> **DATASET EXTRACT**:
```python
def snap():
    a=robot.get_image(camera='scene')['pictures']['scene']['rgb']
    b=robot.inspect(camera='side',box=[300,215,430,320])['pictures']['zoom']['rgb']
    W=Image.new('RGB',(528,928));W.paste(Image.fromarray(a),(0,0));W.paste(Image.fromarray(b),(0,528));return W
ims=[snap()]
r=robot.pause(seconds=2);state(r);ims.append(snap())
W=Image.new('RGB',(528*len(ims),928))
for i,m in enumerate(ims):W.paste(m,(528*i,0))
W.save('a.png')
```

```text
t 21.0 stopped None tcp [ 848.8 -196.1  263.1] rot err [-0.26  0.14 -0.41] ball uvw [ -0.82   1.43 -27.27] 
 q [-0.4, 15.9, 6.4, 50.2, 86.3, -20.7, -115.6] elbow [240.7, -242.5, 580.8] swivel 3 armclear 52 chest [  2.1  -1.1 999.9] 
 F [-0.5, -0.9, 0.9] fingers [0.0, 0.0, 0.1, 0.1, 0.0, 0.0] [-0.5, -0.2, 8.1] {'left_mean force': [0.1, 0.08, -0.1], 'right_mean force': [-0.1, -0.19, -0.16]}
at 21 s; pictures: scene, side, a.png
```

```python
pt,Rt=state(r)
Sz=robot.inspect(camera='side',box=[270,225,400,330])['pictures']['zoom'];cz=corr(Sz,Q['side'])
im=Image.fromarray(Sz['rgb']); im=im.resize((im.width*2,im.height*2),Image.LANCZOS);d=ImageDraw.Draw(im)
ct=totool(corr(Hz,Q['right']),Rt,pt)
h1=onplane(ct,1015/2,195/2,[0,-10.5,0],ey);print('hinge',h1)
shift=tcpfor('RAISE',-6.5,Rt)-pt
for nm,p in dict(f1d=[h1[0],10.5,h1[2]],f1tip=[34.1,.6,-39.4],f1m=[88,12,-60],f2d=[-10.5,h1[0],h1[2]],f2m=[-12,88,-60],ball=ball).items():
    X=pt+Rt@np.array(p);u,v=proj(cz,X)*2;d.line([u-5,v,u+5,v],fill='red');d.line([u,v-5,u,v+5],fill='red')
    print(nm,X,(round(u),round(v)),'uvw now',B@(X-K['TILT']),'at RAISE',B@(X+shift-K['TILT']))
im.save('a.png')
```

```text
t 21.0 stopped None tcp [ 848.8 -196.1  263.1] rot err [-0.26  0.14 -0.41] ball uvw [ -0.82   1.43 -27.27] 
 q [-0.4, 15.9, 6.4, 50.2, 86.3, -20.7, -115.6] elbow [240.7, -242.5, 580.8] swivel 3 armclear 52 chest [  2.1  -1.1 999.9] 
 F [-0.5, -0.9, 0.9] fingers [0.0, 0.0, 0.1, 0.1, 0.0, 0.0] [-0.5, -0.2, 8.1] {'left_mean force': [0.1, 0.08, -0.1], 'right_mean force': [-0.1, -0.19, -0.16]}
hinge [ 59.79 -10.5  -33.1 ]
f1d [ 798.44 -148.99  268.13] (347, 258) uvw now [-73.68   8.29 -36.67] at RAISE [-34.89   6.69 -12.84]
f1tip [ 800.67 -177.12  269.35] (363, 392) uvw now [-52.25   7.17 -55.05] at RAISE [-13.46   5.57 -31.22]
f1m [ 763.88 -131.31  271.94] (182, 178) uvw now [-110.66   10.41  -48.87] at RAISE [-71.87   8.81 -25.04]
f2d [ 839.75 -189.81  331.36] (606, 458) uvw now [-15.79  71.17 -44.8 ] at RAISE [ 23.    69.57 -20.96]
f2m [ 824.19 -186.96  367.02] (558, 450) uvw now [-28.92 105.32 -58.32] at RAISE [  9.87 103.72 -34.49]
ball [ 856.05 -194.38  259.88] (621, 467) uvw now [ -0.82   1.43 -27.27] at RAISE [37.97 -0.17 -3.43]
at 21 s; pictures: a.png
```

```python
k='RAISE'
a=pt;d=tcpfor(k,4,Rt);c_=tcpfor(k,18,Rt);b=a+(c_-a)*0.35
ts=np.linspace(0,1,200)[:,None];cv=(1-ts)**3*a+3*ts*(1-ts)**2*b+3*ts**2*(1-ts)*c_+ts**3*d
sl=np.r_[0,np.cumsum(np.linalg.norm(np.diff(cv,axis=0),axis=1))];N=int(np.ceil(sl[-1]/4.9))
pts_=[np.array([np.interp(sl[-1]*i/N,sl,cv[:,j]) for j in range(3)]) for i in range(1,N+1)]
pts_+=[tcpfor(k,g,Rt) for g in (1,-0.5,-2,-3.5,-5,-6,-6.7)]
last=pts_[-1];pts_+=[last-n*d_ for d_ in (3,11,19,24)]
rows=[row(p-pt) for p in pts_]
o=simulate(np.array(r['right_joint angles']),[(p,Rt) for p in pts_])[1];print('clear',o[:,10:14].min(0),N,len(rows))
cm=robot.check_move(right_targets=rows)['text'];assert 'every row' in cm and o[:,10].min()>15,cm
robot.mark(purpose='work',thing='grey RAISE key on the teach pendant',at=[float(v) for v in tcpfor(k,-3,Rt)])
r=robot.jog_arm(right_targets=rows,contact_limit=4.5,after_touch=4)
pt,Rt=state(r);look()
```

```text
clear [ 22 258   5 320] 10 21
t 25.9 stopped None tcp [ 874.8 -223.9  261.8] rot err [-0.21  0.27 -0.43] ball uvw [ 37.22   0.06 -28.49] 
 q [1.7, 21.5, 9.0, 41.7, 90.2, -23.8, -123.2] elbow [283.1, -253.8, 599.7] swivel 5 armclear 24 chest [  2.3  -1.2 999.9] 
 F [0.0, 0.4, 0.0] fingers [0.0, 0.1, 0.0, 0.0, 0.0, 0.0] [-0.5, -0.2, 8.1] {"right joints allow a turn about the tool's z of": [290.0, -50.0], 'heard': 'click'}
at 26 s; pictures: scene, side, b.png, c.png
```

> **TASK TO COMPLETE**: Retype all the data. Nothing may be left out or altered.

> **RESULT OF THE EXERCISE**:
```python
def snap():
    a=robot.get_image(camera='scene')['pictures']['scene']['rgb']
    b=robot.inspect(camera='side',box=[300,215,430,320])['pictures']['zoom']['rgb']
    W=Image.new('RGB',(528,928));W.paste(Image.fromarray(a),(0,0));W.paste(Image.fromarray(b),(0,528));return W
ims=[snap()]
r=robot.pause(seconds=2);state(r);ims.append(snap())
W=Image.new('RGB',(528*len(ims),928))
for i,m in enumerate(ims):W.paste(m,(528*i,0))
W.save('a.png')
```

```text
t 21.0 stopped None tcp [ 848.8 -196.1  263.1] rot err [-0.26  0.14 -0.41] ball uvw [ -0.82   1.43 -27.27] 
 q [-0.4, 15.9, 6.4, 50.2, 86.3, -20.7, -115.6] elbow [240.7, -242.5, 580.8] swivel 3 armclear 52 chest [  2.1  -1.1 999.9] 
 F [-0.5, -0.9, 0.9] fingers [0.0, 0.0, 0.1, 0.1, 0.0, 0.0] [-0.5, -0.2, 8.1] {'left_mean force': [0.1, 0.08, -0.1], 'right_mean force': [-0.1, -0.19, -0.16]}
at 21 s; pictures: scene, side, a.png
```

```python
pt,Rt=state(r)
Sz=robot.inspect(camera='side',box=[270,225,400,330])['pictures']['zoom'];cz=corr(Sz,Q['side'])
im=Image.fromarray(Sz['rgb']); im=im.resize((im.width*2,im.height*2),Image.LANCZOS);d=ImageDraw.Draw(im)
ct=totool(corr(Hz,Q['right']),Rt,pt)
h1=onplane(ct,1015/2,195/2,[0,-10.5,0],ey);print('hinge',h1)
shift=tcpfor('RAISE',-6.5,Rt)-pt
for nm,p in dict(f1d=[h1[0],10.5,h1[2]],f1tip=[34.1,.6,-39.4],f1m=[88,12,-60],f2d=[-10.5,h1[0],h1[2]],f2m=[-12,88,-60],ball=ball).items():
    X=pt+Rt@np.array(p);u,v=proj(cz,X)*2;d.line([u-5,v,u+5,v],fill='red');d.line([u,v-5,u,v+5],fill='red')
    print(nm,X,(round(u),round(v)),'uvw now',B@(X-K['TILT']),'at RAISE',B@(X+shift-K['TILT']))
im.save('a.png')
```

```text
t 21.0 stopped None tcp [ 848.8 -196.1  263.1] rot err [-0.26  0.14 -0.41] ball uvw [ -0.82   1.43 -27.27] 
 q [-0.4, 15.9, 6.4, 50.2, 86.3, -20.7, -115.6] elbow [240.7, -242.5, 580.8] swivel 3 armclear 52 chest [  2.1  -1.1 999.9] 
 F [-0.5, -0.9, 0.9] fingers [0.0, 0.0, 0.1, 0.1, 0.0, 0.0] [-0.5, -0.2, 8.1] {'left_mean force': [0.1, 0.08, -0.1], 'right_mean force': [-0.1, -0.19, -0.16]}
hinge [ 59.79 -10.5  -33.1 ]
f1d [ 798.44 -148.99  268.13] (347, 258) uvw now [-73.68   8.29 -36.67] at RAISE [-34.89   6.69 -12.84]
f1tip [ 800.67 -177.12  269.35] (363, 392) uvw now [-52.25   7.17 -55.05] at RAISE [-13.46   5.57 -31.22]
f1m [ 763.88 -131.31  271.94] (182, 178) uvw now [-110.66   10.41  -48.87] at RAISE [-71.87   8.81 -25.04]
f2d [ 839.75 -189.81  331.36] (606, 458) uvw now [-15.79  71.17 -44.8 ] at RAISE [ 23.    69.57 -20.96]
f2m [ 824.19 -186.96  367.02] (558, 450) uvw now [-28.92 105.32 -58.32] at RAISE [  9.87 103.72 -34.49]
ball [ 856.05 -194.38  259.88] (621, 467) uvw now [ -0.82   1.43 -27.27] at RAISE [37.97 -0.17 -3.43]
at 21 s; pictures: a.png
```

```python
k='RAISE'
a=pt;d=tcpfor(k,4,Rt);c_=tcpfor(k,18,Rt);b=a+(c_-a)*0.35
ts=np.linspace(0,1,200)[:,None];cv=(1-ts)**3*a+3*ts*(1-ts)**2*b+3*ts**2*(1-ts)*c_+ts**3*d
sl=np.r_[0,np.cumsum(np.linalg.norm(np.diff(cv,axis=0),axis=1))];N=int(np.ceil(sl[-1]/4.9))
pts_=[np.array([np.interp(sl[-1]*i/N,sl,cv[:,j]) for j in range(3)]) for i in range(1,N+1)]
pts_+=[tcpfor(k,g,Rt) for g in (1,-0.5,-2,-3.5,-5,-6,-6.7)]
last=pts_[-1];pts_+=[last-n*d_ for d_ in (3,11,19,24)]
rows=[row(p-pt) for p in pts_]
o=simulate(np.array(r['right_joint angles']),[(p,Rt) for p in pts_])[1];print('clear',o[:,10:14].min(0),N,len(rows))
cm=robot.check_move(right_targets=rows)['text'];assert 'every row' in cm and o[:,10].min()>15,cm
robot.mark(purpose='work',thing='grey RAISE key on the teach pendant',at=[float(v) for v in tcpfor(k,-3,Rt)])
r=robot.jog_arm(right_targets=rows,contact_limit=4.5,after_touch=4)
pt,Rt=state(r);look()
```

```text
clear [ 22 258   5 320] 10 21
t 25.9 stopped None tcp [ 874.8 -223.9  261.8] rot err [-0.21  0.27 -0.43] ball uvw [ 37.22   0.06 -28.49] 
 q [1.7, 21.5, 9.0, 41.7, 90.2, -23.8, -123.2] elbow [283.1, -253.8, 599.7] swivel 5 armclear 24 chest [  2.3  -1.2 999.9] 
 F [0.0, 0.4, 0.0] fingers [0.0, 0.1, 0.0, 0.0, 0.0, 0.0] [-0.5, -0.2, 8.1] {"right joints allow a turn about the tool's z of": [290.0, -50.0], 'heard': 'click'}
at 26 s; pictures: scene, side, b.png, c.png
```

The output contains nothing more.